Improved design for startup and synchronization

2.1 finger and digit touch switch

After careful study and repeated tests, the author added a finger in place switch in the i-touch fingerprint sensor, only when the finger is fully in place, the system starts to start the fingerprint scanning program, thus effectively solving the problem of out-of-sync between the work start and the finger in place.The specific structure is shown in figure 1. This design adds two contacts in the i-touch fingerprint sensor, one of which is extracted by the MCU P1.0 pin, and the other is directly connected to the ground.A metal block is added at point A of the slider to form A toggle switch.When working, make the finger under test push the slider from point B of the slider to point c. when fully in place, just connect the two contacts, and at the same time make the MCU input P1.0 pin set low level to form the MCU input signal. Through the interface between the MCU and PC, immediately start the i-touch fingerprint sensor to start fingerprint scanning.

2.2 switch hardware circuit

Figure 2 is the hardware circuit diagram of the interface design of single-chip microcomputer and PC in the toggle switch.This circuit USES ATML89C51, MAX232 and some peripheral components to form a serial communication circuit.

When the circuit is in operation, switch 1 is switched on and P1.0 pin changes from high level to low level.
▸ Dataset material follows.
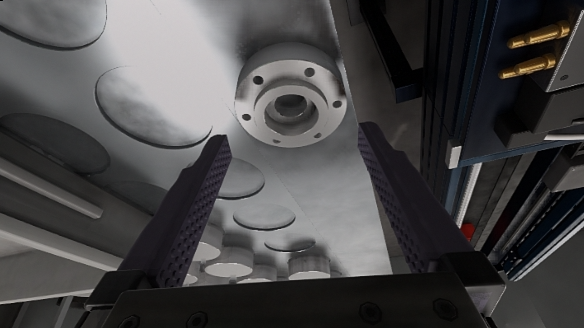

When the MCU detects that the P1.0 input terminal is at low level, it transmits "S" signal to the PC serial port through MAX232 to enable the PC to control the fingerprint sensor to execute the scanning program.When the PC wants to collect the fingerprint images, the com2 port sends the "E" signal to the microcontroller to indicate the end, and sets the P2.0 low level, at the same time makes the indicator light shine, indicating to the user that the fingerprint collection is completed.At this point, the user's finger can leave.

2.3 program design

The program block diagram is shown in figure 3. The single-chip program is written in C51 language. The block diagram is shown in figure 4.

This procedure USES Comport control, can be used to achieve the serial port communication based on WIN9X platform and MCU.

Procedure TMAINFORMA.Com Port11RxChar (Sender: Tobject;Count: Integer);

The Begin

ComPort11.ReadStr (Str, Count);

If the STR = 'S' then

Timer40. Enabled: = true;// perform fingerprint collection module

The End;

// output control module;

ComPort11.WriteStr (' E ');// output drive signal

Single-chip C51 program code is as follows:

H # include io51."

Void DELAY (unsigned int value)

{

While (value > 0) value--;

}

Bit FLAG0 = 0;

StaTIc const char TAB [] = "S";

The main ()

{

Char c = 0;

SCON = 0 x50;

TMOD = 0 x20;

TH1 = 0 xe6;

TR1 = 1;

While (1)

{

The do

{

If (RI= =1)

{

R1 = 0;

The P2 = ~ SBUF;

DELAY (3000);

The P2 = 0 XFF;

}

}

While (P1-0!= 0);

DELAY (2000);

SBUF=TAB [C];

While (TI!= 1);

TI = 0;

}

}

3 conclusion

This design has been successfully applied to the living fingerprint identification channel system and student fingerprint management system developed by zhanjiang normal university, with good results. Generally, the fingerprint set can be completed normally within 0.2 ~ 0.3 seconds of normal operation.It can obviously improve the effective fingerprint image acquisition rate.If it is used in the channel of fingerprint recognition, the effect is more obvious.